Le rôle de Max Havelaar France dans cette dynamique ?
Notre rôle consiste à sensibiliser l’opinion publique à la question du commerce équitable et à développer des partenariats avec les entreprises françaises de l’agroalimentaire. C’est ainsi qu’en France, nous travaillons avec 216 entreprises et développons 3 200 références. Du café, du chocolat et des bananes bien sûr, mais aussi du thé, du poivre, de la vanille, des noix de cajou… afin de permettre aux producteurs de ne pas être contraints à la monoculture.
Les industriels sont-ils prêts à abandonner la logique de coûts ?
La logique de coût existe partout car le prix reste le critère de choix numéro 1 des consommateurs devant l’origine et la qualité d’un produit. Il y a deux façons d’accompagner les industriels. D’abord, par une démarche reposant sur le volontariat dans l’adoption du label Fairtrade / Max Havelaar. C’est le cas de petites PME tournées vers le bio bien sûr, mais aussi de grandes enseignes comme Biocoop, Malongo, Carrefour, Intermarché… La contrainte règlementaire s’illustre également comme une option. Chez Max Havelaar, nous croyons aux vertus d’une alliance de ces deux approches.

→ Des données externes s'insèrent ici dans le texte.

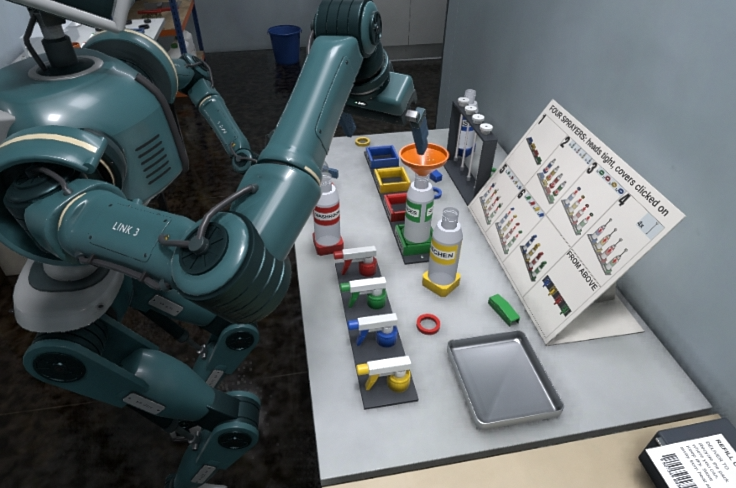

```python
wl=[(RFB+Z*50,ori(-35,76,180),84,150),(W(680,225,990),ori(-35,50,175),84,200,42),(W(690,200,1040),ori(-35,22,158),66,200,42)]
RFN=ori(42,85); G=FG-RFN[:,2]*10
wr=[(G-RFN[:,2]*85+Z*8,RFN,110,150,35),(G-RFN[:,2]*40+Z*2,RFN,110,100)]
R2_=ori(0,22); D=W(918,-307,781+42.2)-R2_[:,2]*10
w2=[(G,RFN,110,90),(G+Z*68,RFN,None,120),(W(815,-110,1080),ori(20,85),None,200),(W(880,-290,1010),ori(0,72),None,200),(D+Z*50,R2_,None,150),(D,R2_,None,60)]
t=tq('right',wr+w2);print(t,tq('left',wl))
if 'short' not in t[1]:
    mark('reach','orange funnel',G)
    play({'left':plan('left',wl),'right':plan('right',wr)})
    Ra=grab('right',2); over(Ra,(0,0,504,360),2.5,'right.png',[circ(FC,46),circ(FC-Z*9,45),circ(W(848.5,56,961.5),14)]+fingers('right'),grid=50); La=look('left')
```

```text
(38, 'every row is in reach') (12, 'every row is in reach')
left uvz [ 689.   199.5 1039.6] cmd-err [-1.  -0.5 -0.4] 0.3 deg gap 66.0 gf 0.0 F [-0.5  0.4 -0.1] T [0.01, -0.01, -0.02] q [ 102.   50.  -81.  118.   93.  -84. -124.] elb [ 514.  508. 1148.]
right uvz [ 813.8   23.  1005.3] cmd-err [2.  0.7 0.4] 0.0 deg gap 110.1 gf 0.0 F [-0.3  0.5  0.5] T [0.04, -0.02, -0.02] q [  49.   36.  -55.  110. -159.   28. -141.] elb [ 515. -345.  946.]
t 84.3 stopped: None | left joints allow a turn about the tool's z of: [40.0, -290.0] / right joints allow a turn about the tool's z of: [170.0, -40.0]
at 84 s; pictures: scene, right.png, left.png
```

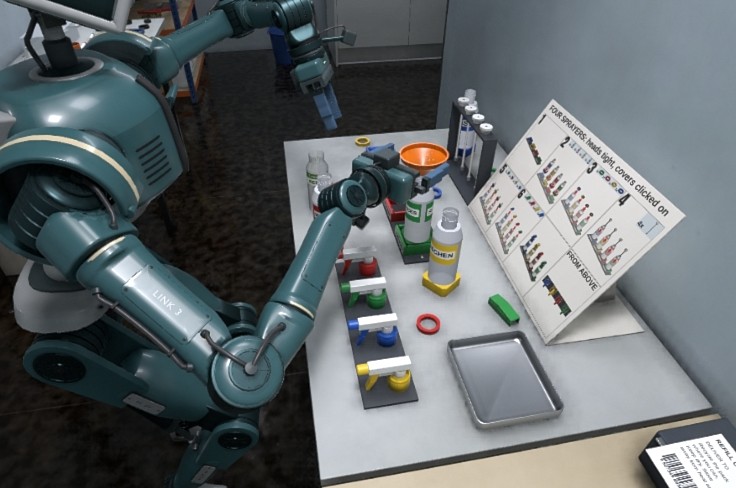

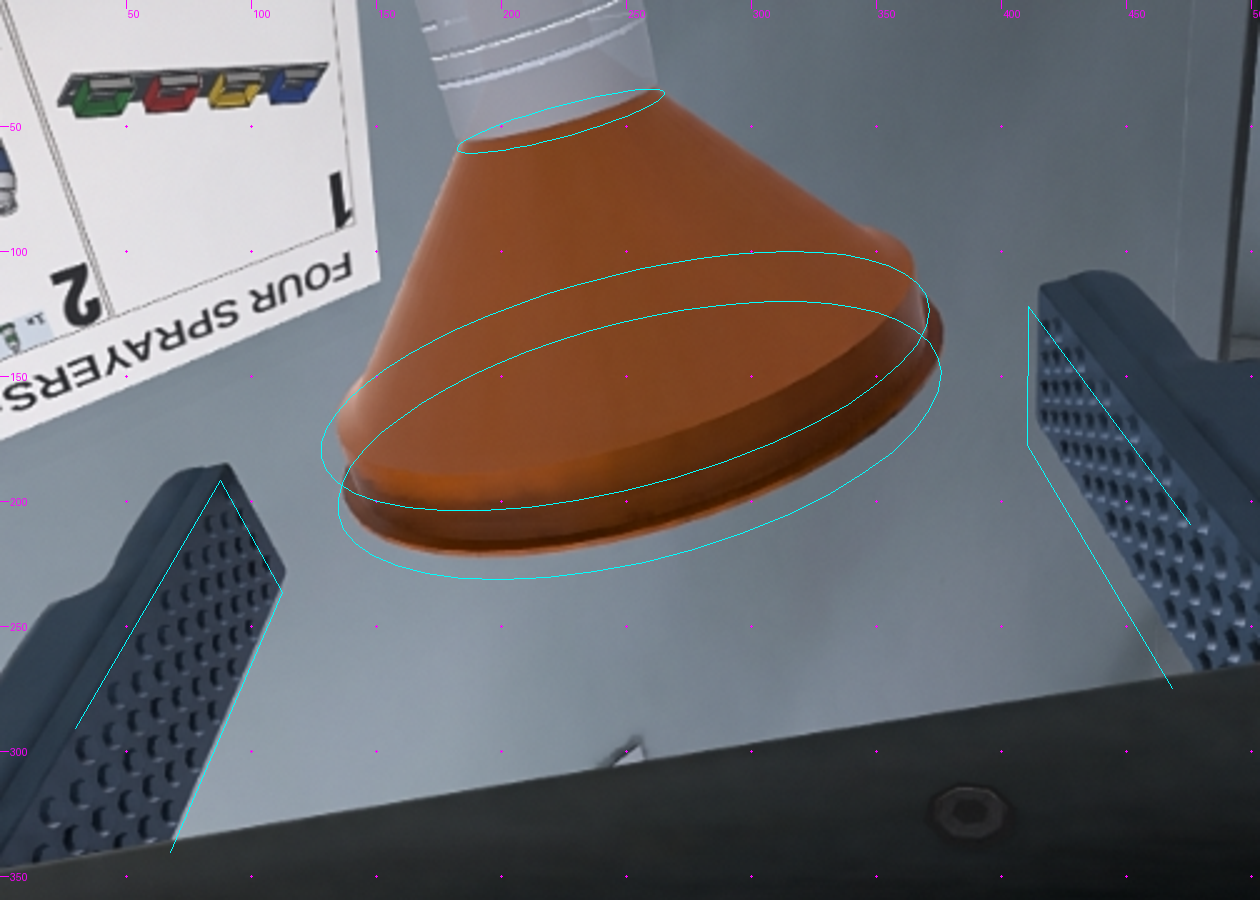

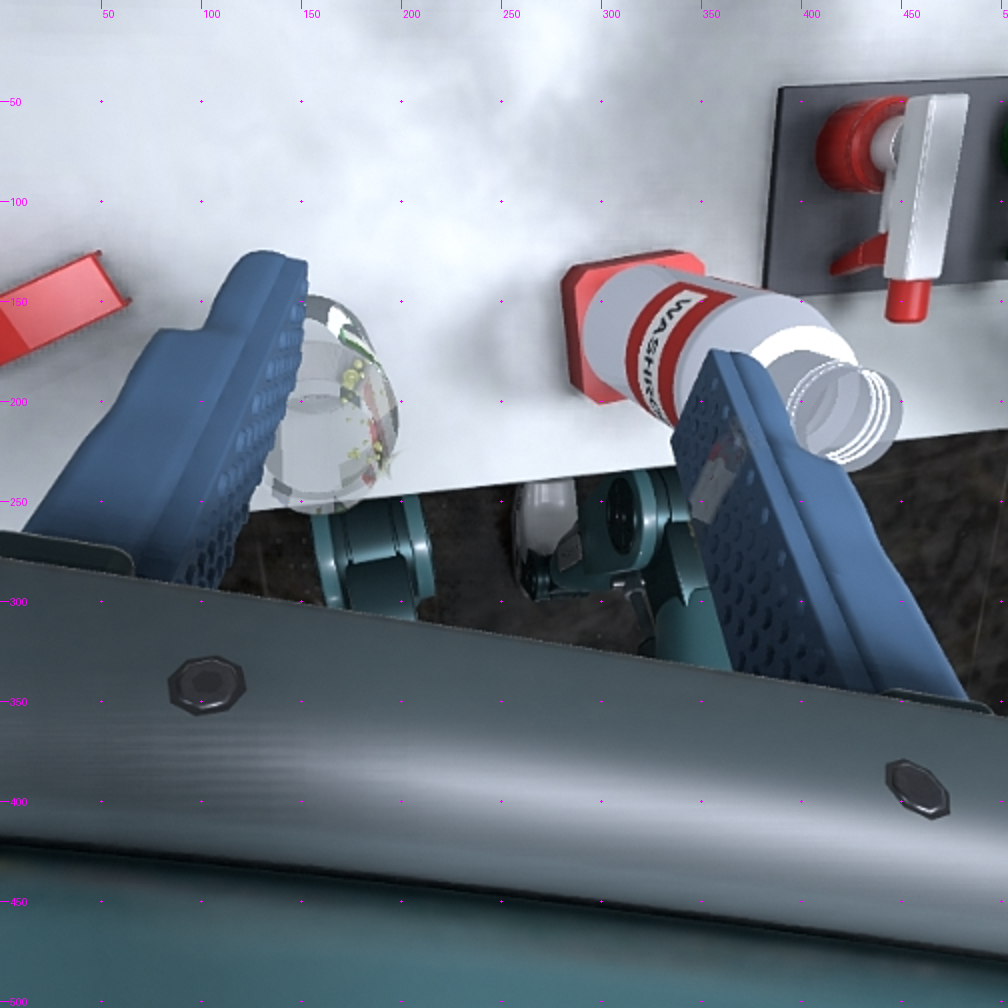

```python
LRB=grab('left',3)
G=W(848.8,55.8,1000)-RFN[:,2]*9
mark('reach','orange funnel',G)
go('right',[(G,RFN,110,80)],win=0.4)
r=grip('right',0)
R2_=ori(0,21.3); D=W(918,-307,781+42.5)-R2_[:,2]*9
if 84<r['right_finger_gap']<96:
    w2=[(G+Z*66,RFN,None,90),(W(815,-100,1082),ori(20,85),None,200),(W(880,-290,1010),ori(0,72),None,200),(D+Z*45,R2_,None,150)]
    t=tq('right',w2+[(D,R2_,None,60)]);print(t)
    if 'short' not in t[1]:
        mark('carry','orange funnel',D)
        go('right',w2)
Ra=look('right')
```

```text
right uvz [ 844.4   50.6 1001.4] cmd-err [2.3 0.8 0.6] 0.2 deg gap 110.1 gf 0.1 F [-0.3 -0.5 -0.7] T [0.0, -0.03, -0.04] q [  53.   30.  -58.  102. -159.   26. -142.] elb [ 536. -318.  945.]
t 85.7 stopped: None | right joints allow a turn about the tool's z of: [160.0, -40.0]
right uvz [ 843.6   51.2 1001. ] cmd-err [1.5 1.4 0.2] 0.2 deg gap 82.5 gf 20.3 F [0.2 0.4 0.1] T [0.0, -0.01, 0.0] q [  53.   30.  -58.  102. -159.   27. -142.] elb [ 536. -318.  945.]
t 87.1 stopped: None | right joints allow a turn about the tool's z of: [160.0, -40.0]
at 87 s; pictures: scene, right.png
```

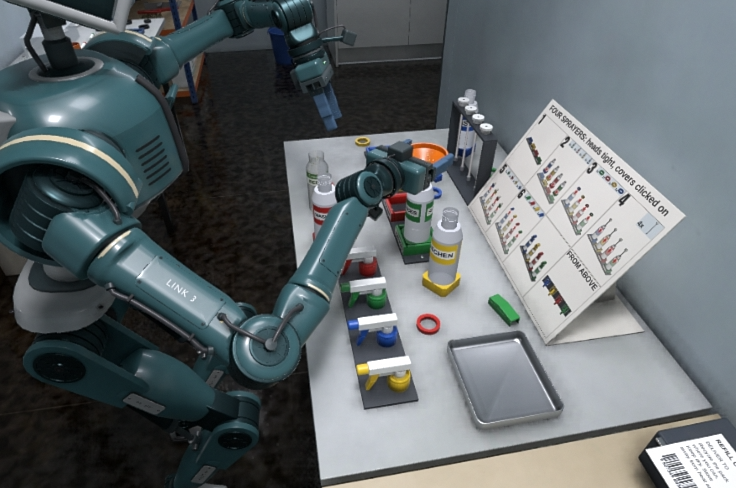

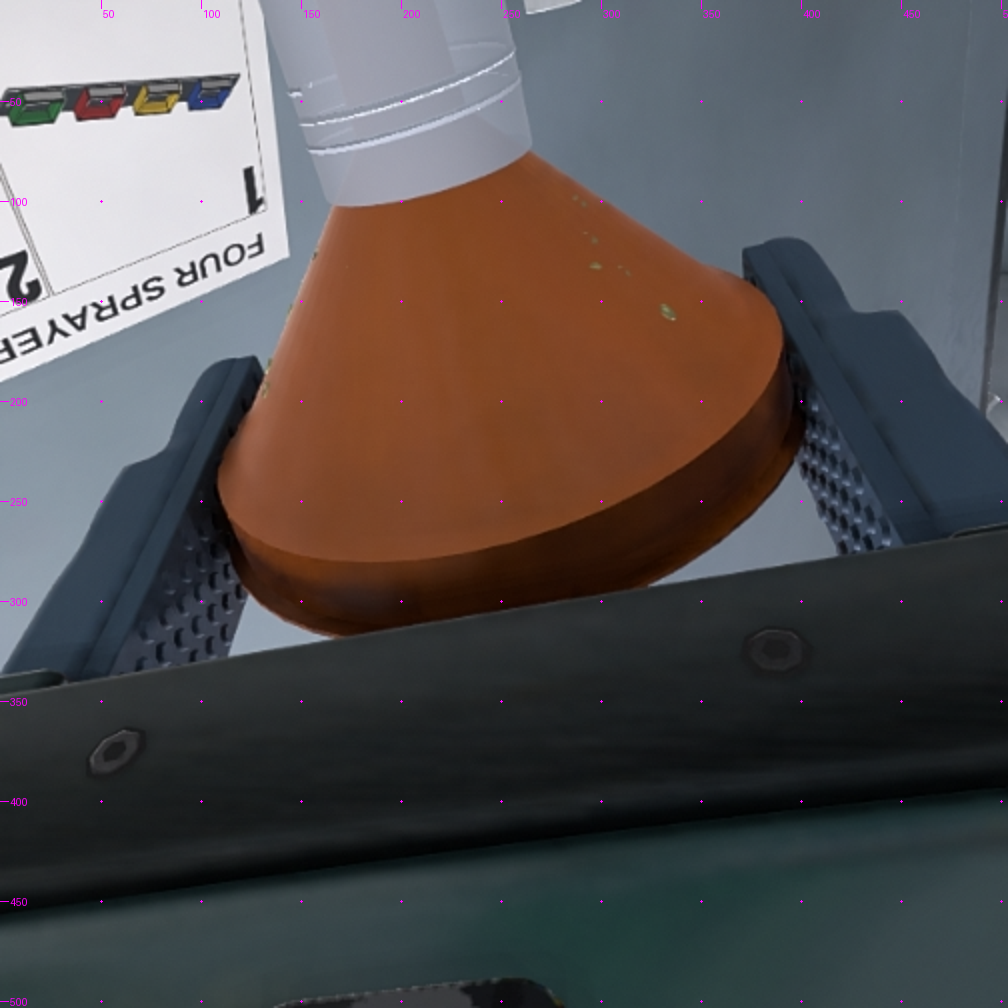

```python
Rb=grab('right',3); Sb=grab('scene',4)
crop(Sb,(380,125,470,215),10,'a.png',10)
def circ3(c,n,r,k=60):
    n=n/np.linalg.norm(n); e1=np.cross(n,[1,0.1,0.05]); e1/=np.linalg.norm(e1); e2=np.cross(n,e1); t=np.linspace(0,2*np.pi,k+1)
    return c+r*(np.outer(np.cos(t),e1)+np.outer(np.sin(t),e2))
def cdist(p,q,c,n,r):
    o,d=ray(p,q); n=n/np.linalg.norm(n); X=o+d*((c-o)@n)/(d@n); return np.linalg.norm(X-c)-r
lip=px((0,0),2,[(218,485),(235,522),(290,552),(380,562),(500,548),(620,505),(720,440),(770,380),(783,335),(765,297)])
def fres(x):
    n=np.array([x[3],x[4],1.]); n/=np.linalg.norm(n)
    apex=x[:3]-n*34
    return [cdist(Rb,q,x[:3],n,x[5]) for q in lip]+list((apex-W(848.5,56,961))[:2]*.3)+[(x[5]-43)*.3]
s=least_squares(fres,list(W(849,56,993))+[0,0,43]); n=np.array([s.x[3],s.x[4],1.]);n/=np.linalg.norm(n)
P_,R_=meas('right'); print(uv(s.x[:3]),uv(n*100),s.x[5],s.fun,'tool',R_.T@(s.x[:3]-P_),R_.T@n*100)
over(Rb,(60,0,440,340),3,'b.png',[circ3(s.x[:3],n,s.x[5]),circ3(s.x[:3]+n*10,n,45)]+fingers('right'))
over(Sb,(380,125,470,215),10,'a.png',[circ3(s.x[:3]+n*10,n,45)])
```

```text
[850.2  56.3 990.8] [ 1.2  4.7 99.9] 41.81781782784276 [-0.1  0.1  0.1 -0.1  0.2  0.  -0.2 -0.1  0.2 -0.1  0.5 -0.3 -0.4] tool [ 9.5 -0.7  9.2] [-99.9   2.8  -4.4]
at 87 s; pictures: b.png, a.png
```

Comment influer sur le cadre règlementaire en France ?
Nous nous appuyons sur notre expertise pour faire avancer des politiques en faveur des petits producteurs. Et cela porte ses fruits. Avec la loi Hamon de 2014, la France est le premier pays au monde à avoir donné une définition du commerce équitable.
Nous travaillons également à une reconnaissance publique des labels de commerce équitable. Une démarche essentielle quand on voit que certains organismes se revendiquant du commerce équitable n’en remplissent pas les éléments fondamentaux que sont : assurer un prix minimum garanti, travailler avec des organisations de producteurs au fonctionnement démocratique et accompagner les agriculteurs à adopter des pratiques plus respectueuses de l’environnement.
« Choisir un produit labellisé commerce équitable c’est redonner le pouvoir aux producteurs en prenant le pouvoir en tant que consommateur. »
Parlez-nous du FairTrade Film Challenge 2017, un concours vidéo à destination des jeunes.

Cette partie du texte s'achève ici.